There is a difference between hiking and hiking, a not-at-all subtle nuance that separates mindless stare-at-your-feet slogging from soul-soaring exploration and discovery. From our very first step, Walters' gently directs us along the proper hiking path. We stop regularly and often, gazing out at the Canyon's sea of buttes and using our topographic maps and compasses to identify new friends. On the upper ridges we inhale the scent of pine. Down a bit lower, we stand inside the welcome cool of an abandoned mine, the silent rock, still flecked with copper tracings, testament to man's optimism and impermanence.
"There's a Zen saying: 'Be here now,'" says Walters. "If you are totally aware of your surroundings, of yourself, if you absorb everything, then you really appreciate the moment."
Walters knew the best places in which to indulge this Zen joy. On our first afternoon, after setting up camp, we skirt the western edge of Horseshoe Mesa, following a barely discernible trail to a cave formed roughly 300 million years earlier. Squeezing through the narrow opening, we find ourselves in a living-room-size cavern. This is only the beginning. Dissolved by water over eons, the porous limestone has become a series of squeezes and caverns running virtually straight shot back into the mesa, offering, as Walters aptly puts it, "a nice chance to walk inside rock."
It is one of the most beautiful places I have seen. Our flashlights trace slow, stunned arcs along floor and ceiling pocked with surreal formations. Here something that resembles tiny coral heads; here thin, sinuous folds, stained by iron, that look like slabs of bacon; here folds of drapes that will never be moved by a breeze. The floor is covered with fine dust. The rock, smooth and polished as jade, emanates cool. In some caverns the ceiling rises so high it is like walking through the insides of some great sleeping beast. Dropping behind my companions I flick off my light (No, I am not afraid of the dark). In the black cathedral hush it is easy to imagine rock sleeping here for eternities, at least by our measure.

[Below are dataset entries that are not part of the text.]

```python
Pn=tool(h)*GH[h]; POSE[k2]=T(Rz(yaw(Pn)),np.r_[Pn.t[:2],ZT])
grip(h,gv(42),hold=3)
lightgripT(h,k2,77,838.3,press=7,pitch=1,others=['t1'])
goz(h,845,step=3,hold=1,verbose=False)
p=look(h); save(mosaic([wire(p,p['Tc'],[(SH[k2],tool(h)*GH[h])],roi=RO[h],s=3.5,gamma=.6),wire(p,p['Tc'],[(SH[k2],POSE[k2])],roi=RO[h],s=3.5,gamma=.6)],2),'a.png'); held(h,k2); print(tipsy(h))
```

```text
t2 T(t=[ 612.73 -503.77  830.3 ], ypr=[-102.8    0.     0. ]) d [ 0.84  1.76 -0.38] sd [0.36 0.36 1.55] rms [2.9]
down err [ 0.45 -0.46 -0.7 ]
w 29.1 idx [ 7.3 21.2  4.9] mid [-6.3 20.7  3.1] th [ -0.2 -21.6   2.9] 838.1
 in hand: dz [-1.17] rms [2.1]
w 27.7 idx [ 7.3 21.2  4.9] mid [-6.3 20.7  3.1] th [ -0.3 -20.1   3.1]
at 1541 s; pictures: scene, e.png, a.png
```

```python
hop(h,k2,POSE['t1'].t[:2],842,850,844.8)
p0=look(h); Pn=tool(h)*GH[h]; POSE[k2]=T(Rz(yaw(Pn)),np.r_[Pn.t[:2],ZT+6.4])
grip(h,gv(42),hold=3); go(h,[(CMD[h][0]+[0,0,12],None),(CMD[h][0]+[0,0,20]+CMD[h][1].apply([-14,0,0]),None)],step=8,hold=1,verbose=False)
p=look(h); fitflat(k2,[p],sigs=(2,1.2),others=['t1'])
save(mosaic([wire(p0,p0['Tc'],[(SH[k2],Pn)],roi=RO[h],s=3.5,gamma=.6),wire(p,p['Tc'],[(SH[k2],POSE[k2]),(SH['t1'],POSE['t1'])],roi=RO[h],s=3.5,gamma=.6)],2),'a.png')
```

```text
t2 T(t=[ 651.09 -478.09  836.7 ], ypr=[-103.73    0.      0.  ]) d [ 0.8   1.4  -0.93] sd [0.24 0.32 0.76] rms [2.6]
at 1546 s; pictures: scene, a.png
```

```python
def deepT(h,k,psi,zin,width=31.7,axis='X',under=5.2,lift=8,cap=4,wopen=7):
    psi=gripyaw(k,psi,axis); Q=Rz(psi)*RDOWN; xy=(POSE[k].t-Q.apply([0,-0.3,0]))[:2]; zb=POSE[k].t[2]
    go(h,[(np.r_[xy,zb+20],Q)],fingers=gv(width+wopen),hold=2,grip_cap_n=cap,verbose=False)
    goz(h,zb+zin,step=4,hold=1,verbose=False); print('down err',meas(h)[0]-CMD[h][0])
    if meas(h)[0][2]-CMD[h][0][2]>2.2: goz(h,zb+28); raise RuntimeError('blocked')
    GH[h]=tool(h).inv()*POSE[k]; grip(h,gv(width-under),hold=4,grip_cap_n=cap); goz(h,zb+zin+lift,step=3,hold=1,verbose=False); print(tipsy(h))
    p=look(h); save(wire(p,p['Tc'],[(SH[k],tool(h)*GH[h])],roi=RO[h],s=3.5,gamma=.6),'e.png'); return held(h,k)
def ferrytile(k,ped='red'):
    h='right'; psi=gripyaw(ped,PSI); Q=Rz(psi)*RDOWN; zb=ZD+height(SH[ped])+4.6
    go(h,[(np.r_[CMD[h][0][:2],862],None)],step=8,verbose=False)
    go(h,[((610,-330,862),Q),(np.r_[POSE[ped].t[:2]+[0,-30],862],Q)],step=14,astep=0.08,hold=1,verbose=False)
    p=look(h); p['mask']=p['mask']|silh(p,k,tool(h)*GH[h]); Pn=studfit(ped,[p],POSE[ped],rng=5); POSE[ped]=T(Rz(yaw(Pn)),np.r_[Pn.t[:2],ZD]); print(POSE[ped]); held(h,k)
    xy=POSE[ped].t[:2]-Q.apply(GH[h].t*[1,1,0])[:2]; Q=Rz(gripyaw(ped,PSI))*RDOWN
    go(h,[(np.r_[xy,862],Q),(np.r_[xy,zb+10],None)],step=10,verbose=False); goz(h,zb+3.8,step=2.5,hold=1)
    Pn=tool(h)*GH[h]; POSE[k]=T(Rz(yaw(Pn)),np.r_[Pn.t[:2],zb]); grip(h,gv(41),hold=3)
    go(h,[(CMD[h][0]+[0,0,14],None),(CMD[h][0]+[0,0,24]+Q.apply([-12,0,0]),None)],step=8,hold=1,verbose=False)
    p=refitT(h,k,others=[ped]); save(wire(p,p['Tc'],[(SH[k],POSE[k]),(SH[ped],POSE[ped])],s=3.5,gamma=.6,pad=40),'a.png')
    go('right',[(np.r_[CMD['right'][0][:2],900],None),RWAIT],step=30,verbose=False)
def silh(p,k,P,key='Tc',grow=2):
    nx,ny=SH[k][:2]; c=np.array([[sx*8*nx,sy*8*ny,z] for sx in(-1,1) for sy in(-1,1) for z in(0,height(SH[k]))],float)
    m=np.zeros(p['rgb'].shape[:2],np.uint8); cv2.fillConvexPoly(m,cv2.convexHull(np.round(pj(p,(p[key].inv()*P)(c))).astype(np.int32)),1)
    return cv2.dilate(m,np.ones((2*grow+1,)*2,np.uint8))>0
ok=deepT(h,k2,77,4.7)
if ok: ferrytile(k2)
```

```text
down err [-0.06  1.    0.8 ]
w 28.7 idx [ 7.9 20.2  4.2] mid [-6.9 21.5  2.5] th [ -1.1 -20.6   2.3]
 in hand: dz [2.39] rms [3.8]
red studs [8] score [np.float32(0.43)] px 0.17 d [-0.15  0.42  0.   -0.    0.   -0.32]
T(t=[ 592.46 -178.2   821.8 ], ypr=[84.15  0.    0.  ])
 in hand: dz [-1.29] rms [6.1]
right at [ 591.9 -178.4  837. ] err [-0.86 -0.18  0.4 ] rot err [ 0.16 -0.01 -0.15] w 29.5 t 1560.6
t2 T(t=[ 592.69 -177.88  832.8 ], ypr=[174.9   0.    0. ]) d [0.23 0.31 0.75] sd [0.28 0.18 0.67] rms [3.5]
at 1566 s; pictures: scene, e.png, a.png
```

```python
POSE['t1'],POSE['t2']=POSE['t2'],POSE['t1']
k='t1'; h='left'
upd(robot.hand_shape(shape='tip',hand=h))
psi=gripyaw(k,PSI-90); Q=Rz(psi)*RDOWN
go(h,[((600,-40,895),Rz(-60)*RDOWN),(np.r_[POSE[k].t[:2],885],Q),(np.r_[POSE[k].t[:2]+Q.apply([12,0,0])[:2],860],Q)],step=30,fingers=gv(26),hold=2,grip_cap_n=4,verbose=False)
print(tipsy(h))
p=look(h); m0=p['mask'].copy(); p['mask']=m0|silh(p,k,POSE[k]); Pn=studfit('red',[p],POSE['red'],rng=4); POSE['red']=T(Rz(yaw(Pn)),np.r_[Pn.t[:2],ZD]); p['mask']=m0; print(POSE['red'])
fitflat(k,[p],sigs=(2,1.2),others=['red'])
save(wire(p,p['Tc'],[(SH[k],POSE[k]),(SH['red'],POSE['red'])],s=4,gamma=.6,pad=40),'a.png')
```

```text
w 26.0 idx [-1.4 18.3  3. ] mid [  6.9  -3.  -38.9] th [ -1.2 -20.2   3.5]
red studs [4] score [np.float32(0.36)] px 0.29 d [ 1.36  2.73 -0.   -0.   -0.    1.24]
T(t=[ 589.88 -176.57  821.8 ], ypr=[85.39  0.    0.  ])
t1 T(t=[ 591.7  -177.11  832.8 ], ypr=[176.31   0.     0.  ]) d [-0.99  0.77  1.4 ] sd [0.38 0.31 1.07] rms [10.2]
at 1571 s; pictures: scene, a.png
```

That night we stretch out beneath the stars, the Big Dipper hanging storybook-clear before our eyes.
Our remaining days produce additional splendor, and with it, appreciation. First light paints the mightiest buttes and the most delicate grasses. Negotiating switchback trails, sun and wind alternately caress our faces. In mid-afternoon's bake we draw water from a shaded spring resonating with a triumphant frog's croak. We sit in our shaded box seats high above the mighty Colorado, one of us shaking mightily. As the sun sets, shadows run down the vast walls like dark rivers.
Our final night we leave camp with food and stoves, hiking to the eastern edge of Horseshoe Mesa.
Spooning down freeze-dried dinners, we watch the sunset purple the Canyon, then sit quietly as the stars and a scrim of moon appear.
"Pretty cool place," says Walters eventually. "I like this restaurant."